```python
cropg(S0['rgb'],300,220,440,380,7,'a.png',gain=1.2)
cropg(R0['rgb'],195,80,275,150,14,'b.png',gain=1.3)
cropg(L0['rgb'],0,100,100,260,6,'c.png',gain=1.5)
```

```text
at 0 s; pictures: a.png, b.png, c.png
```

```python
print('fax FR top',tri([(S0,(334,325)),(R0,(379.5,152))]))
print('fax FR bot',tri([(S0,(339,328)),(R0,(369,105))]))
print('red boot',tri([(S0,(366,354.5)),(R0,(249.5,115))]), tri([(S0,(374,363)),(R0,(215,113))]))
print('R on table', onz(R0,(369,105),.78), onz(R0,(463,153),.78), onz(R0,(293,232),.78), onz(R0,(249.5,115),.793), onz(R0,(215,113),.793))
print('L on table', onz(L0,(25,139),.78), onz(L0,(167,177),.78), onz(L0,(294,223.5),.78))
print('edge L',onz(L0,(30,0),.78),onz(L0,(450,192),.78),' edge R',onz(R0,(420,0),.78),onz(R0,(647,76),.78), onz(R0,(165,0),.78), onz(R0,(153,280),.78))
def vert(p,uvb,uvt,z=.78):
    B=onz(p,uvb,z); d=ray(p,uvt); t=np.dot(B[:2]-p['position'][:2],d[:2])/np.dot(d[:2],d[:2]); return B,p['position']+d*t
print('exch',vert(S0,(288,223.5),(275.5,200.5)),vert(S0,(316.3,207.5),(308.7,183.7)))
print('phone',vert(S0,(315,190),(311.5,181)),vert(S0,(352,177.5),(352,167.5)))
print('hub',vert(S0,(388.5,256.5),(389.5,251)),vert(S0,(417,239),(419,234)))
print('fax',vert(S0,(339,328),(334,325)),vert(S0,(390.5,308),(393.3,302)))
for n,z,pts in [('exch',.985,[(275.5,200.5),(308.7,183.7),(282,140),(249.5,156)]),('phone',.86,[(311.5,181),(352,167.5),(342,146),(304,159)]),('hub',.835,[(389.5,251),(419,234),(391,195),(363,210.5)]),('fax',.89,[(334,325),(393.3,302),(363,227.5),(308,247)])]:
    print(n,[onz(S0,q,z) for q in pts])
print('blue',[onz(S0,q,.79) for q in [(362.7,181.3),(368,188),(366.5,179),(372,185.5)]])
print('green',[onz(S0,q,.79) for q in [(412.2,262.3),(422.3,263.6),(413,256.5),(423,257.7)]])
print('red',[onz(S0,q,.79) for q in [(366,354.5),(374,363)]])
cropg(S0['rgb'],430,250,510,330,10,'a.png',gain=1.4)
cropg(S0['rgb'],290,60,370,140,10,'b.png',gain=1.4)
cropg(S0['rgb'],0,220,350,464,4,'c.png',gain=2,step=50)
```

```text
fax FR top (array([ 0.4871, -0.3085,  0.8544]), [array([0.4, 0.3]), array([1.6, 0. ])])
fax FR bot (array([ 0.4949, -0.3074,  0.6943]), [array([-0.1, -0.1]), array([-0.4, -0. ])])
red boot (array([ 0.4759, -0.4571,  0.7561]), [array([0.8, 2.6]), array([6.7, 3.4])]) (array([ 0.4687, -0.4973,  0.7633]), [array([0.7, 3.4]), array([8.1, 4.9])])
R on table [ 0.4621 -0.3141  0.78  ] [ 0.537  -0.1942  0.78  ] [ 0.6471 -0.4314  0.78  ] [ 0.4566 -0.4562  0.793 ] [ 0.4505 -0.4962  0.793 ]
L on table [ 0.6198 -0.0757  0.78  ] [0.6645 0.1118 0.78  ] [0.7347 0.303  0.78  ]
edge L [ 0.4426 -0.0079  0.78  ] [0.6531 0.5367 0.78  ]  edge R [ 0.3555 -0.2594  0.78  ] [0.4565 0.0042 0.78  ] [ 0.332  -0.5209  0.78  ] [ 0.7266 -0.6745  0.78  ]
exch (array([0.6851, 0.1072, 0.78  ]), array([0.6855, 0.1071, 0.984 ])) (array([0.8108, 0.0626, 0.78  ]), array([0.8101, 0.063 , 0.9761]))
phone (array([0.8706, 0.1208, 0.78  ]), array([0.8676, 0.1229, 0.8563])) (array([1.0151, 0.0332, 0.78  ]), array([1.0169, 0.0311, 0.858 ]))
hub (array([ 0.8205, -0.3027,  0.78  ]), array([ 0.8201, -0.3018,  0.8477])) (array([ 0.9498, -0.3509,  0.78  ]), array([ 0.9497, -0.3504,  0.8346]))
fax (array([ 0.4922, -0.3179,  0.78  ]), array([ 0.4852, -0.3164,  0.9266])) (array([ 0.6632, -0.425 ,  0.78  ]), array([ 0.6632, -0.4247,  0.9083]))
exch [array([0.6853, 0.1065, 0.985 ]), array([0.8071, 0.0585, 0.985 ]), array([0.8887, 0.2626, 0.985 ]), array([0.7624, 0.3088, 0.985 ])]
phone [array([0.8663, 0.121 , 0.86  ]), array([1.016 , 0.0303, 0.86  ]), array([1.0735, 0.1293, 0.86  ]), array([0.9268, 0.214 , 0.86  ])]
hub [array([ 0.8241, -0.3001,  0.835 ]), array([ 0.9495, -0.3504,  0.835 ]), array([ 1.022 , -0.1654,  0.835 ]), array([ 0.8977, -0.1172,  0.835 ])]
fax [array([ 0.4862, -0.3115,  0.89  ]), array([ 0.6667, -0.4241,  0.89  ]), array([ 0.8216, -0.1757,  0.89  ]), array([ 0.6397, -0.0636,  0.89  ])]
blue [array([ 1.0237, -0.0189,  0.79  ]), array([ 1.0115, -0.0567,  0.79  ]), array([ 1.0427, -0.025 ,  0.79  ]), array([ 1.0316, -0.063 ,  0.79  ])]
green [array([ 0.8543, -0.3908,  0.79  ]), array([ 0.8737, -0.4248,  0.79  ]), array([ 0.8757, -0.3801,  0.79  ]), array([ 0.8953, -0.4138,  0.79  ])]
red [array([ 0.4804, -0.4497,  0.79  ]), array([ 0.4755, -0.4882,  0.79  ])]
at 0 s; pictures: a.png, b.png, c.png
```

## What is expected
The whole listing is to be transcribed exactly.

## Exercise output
```python
cropg(S0['rgb'],300,220,440,380,7,'a.png',gain=1.2)
cropg(R0['rgb'],195,80,275,150,14,'b.png',gain=1.3)
cropg(L0['rgb'],0,100,100,260,6,'c.png',gain=1.5)
```

```text
at 0 s; pictures: a.png, b.png, c.png
```

```python
print('fax FR top',tri([(S0,(334,325)),(R0,(379.5,152))]))
print('fax FR bot',tri([(S0,(339,328)),(R0,(369,105))]))
print('red boot',tri([(S0,(366,354.5)),(R0,(249.5,115))]), tri([(S0,(374,363)),(R0,(215,113))]))
print('R on table', onz(R0,(369,105),.78), onz(R0,(463,153),.78), onz(R0,(293,232),.78), onz(R0,(249.5,115),.793), onz(R0,(215,113),.793))
print('L on table', onz(L0,(25,139),.78), onz(L0,(167,177),.78), onz(L0,(294,223.5),.78))
print('edge L',onz(L0,(30,0),.78),onz(L0,(450,192),.78),' edge R',onz(R0,(420,0),.78),onz(R0,(647,76),.78), onz(R0,(165,0),.78), onz(R0,(153,280),.78))
def vert(p,uvb,uvt,z=.78):
    B=onz(p,uvb,z); d=ray(p,uvt); t=np.dot(B[:2]-p['position'][:2],d[:2])/np.dot(d[:2],d[:2]); return B,p['position']+d*t
print('exch',vert(S0,(288,223.5),(275.5,200.5)),vert(S0,(316.3,207.5),(308.7,183.7)))
print('phone',vert(S0,(315,190),(311.5,181)),vert(S0,(352,177.5),(352,167.5)))
print('hub',vert(S0,(388.5,256.5),(389.5,251)),vert(S0,(417,239),(419,234)))
print('fax',vert(S0,(339,328),(334,325)),vert(S0,(390.5,308),(393.3,302)))
for n,z,pts in [('exch',.985,[(275.5,200.5),(308.7,183.7),(282,140),(249.5,156)]),('phone',.86,[(311.5,181),(352,167.5),(342,146),(304,159)]),('hub',.835,[(389.5,251),(419,234),(391,195),(363,210.5)]),('fax',.89,[(334,325),(393.3,302),(363,227.5),(308,247)])]:
    print(n,[onz(S0,q,z) for q in pts])
print('blue',[onz(S0,q,.79) for q in [(362.7,181.3),(368,188),(366.5,179),(372,185.5)]])
print('green',[onz(S0,q,.79) for q in [(412.2,262.3),(422.3,263.6),(413,256.5),(423,257.7)]])
print('red',[onz(S0,q,.79) for q in [(366,354.5),(374,363)]])
cropg(S0['rgb'],430,250,510,330,10,'a.png',gain=1.4)
cropg(S0['rgb'],290,60,370,140,10,'b.png',gain=1.4)
cropg(S0['rgb'],0,220,350,464,4,'c.png',gain=2,step=50)
```

```text
fax FR top (array([ 0.4871, -0.3085,  0.8544]), [array([0.4, 0.3]), array([1.6, 0. ])])
fax FR bot (array([ 0.4949, -0.3074,  0.6943]), [array([-0.1, -0.1]), array([-0.4, -0. ])])
red boot (array([ 0.4759, -0.4571,  0.7561]), [array([0.8, 2.6]), array([6.7, 3.4])]) (array([ 0.4687, -0.4973,  0.7633]), [array([0.7, 3.4]), array([8.1, 4.9])])
R on table [ 0.4621 -0.3141  0.78  ] [ 0.537  -0.1942  0.78  ] [ 0.6471 -0.4314  0.78  ] [ 0.4566 -0.4562  0.793 ] [ 0.4505 -0.4962  0.793 ]
L on table [ 0.6198 -0.0757  0.78  ] [0.6645 0.1118 0.78  ] [0.7347 0.303  0.78  ]
edge L [ 0.4426 -0.0079  0.78  ] [0.6531 0.5367 0.78  ]  edge R [ 0.3555 -0.2594  0.78  ] [0.4565 0.0042 0.78  ] [ 0.332  -0.5209  0.78  ] [ 0.7266 -0.6745  0.78  ]
exch (array([0.6851, 0.1072, 0.78  ]), array([0.6855, 0.1071, 0.984 ])) (array([0.8108, 0.0626, 0.78  ]), array([0.8101, 0.063 , 0.9761]))
phone (array([0.8706, 0.1208, 0.78  ]), array([0.8676, 0.1229, 0.8563])) (array([1.0151, 0.0332, 0.78  ]), array([1.0169, 0.0311, 0.858 ]))
hub (array([ 0.8205, -0.3027,  0.78  ]), array([ 0.8201, -0.3018,  0.8477])) (array([ 0.9498, -0.3509,  0.78  ]), array([ 0.9497, -0.3504,  0.8346]))
fax (array([ 0.4922, -0.3179,  0.78  ]), array([ 0.4852, -0.3164,  0.9266])) (array([ 0.6632, -0.425 ,  0.78  ]), array([ 0.6632, -0.4247,  0.9083]))
exch [array([0.6853, 0.1065, 0.985 ]), array([0.8071, 0.0585, 0.985 ]), array([0.8887, 0.2626, 0.985 ]), array([0.7624, 0.3088, 0.985 ])]
phone [array([0.8663, 0.121 , 0.86  ]), array([1.016 , 0.0303, 0.86  ]), array([1.0735, 0.1293, 0.86  ]), array([0.9268, 0.214 , 0.86  ])]
hub [array([ 0.8241, -0.3001,  0.835 ]), array([ 0.9495, -0.3504,  0.835 ]), array([ 1.022 , -0.1654,  0.835 ]), array([ 0.8977, -0.1172,  0.835 ])]
fax [array([ 0.4862, -0.3115,  0.89  ]), array([ 0.6667, -0.4241,  0.89  ]), array([ 0.8216, -0.1757,  0.89  ]), array([ 0.6397, -0.0636,  0.89  ])]
blue [array([ 1.0237, -0.0189,  0.79  ]), array([ 1.0115, -0.0567,  0.79  ]), array([ 1.0427, -0.025 ,  0.79  ]), array([ 1.0316, -0.063 ,  0.79  ])]
green [array([ 0.8543, -0.3908,  0.79  ]), array([ 0.8737, -0.4248,  0.79  ]), array([ 0.8757, -0.3801,  0.79  ]), array([ 0.8953, -0.4138,  0.79  ])]
red [array([ 0.4804, -0.4497,  0.79  ]), array([ 0.4755, -0.4882,  0.79  ])]
at 0 s; pictures: a.png, b.png, c.png
```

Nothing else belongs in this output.